YouTube  has just announced plans to begin developing paid subscription channels, which would cost end users a monthly access fee ranging from $1 to $5.
The site has reached out to a select few channel producers and invited them to submit applications to create paid content channels. The first to develop these channels will probably be media companies that have already gained decent sized followings on YouTube. The new offering will give them a way to monetize their content, other than (or in addition to) ads.
These channels will likely consist of professional-grade programs that are targeted to specific demographic groups, such as football fans, gamers, or automobile enthusiasts.

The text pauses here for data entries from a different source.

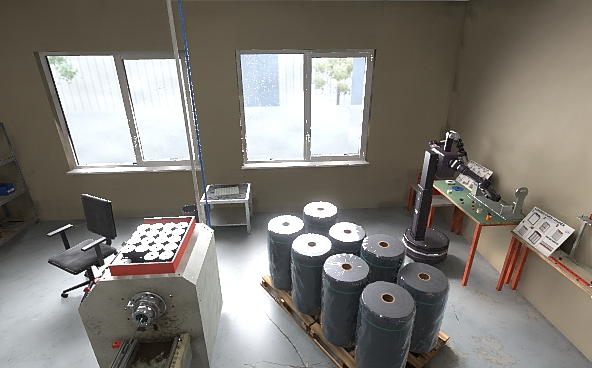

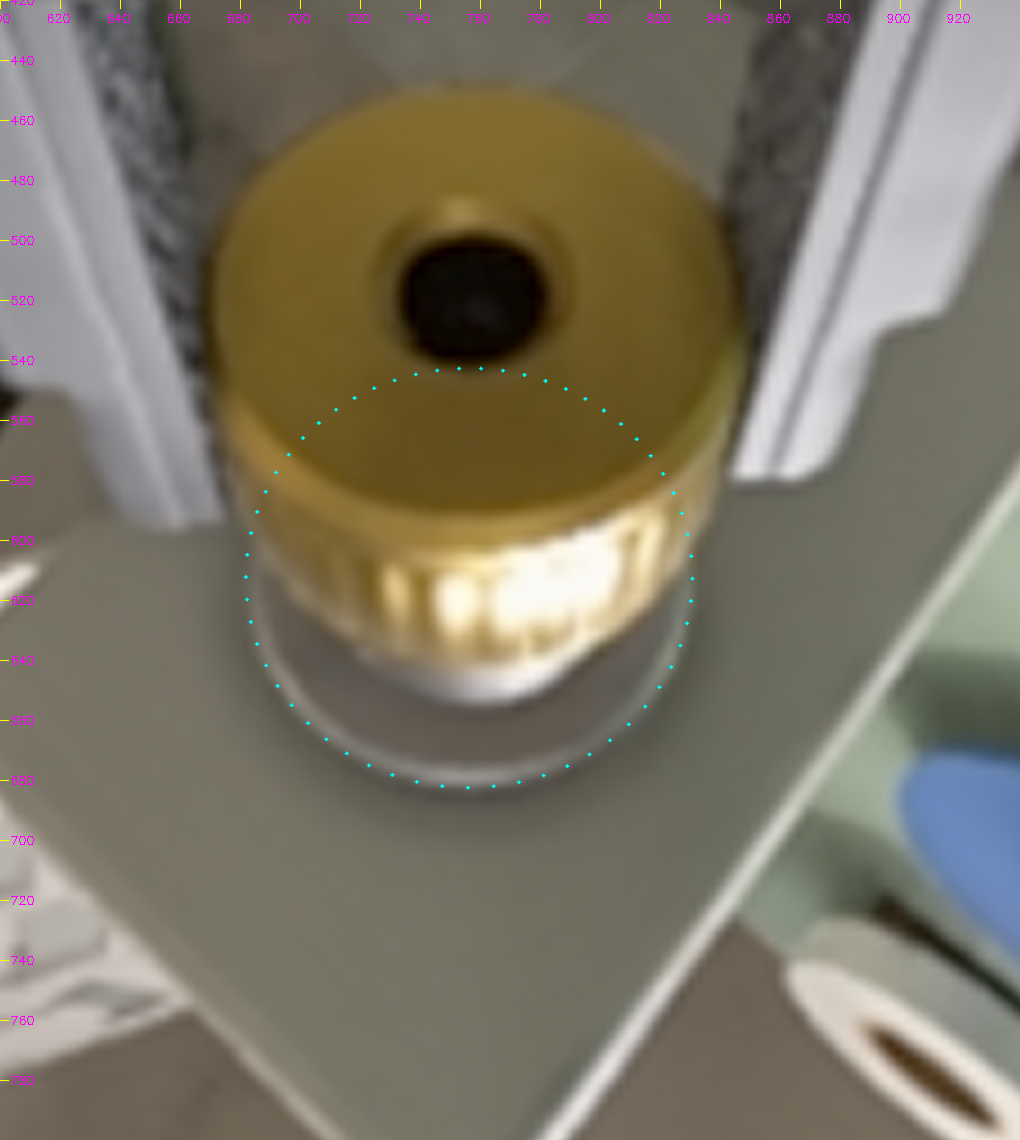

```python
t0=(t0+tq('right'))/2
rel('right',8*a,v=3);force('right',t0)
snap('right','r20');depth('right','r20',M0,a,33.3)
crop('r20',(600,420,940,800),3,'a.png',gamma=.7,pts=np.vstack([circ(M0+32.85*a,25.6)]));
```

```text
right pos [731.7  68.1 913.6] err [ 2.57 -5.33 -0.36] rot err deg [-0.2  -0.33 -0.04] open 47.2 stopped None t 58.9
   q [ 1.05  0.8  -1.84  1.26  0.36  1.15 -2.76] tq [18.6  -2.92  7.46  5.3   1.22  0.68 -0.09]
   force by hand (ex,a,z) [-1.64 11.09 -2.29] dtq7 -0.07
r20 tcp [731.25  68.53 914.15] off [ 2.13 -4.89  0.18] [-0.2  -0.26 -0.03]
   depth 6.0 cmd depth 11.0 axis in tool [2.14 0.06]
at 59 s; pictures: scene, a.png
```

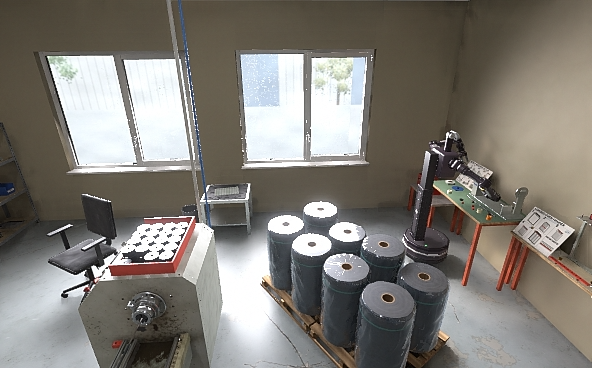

There also may be opportunities for individual pay-per-view videos — which may be a more attractive option for smaller content producers that don’t have very large or loyal followings. That way, they can selectively offer individual videos for a fee. They don’t have to risk losing followers who balk at paying monthly subscription fees.
For companies that use YouTube to reach consumers, the new channels have pros and cons. They could lead to more monetization opportunities for content producers and news media, if the paid subscription model catches on with consumers. On the other hand, switching to a paid model could present risks, as fewer viewers are likely to see new content if they have to pay for it. And some loyal followers might even jump ship at the news of switching over to a paid channel.
For now, the paid subscription model is being treated like an experiment that may or may not catch on. For users to actually pay for access to certain videos when others are available for free, there will have to be some kind of incentive or proof that the content is somehow worthy of that investment, however small it might be.
The paid channels are expected to launch later in 2013, possibly this spring.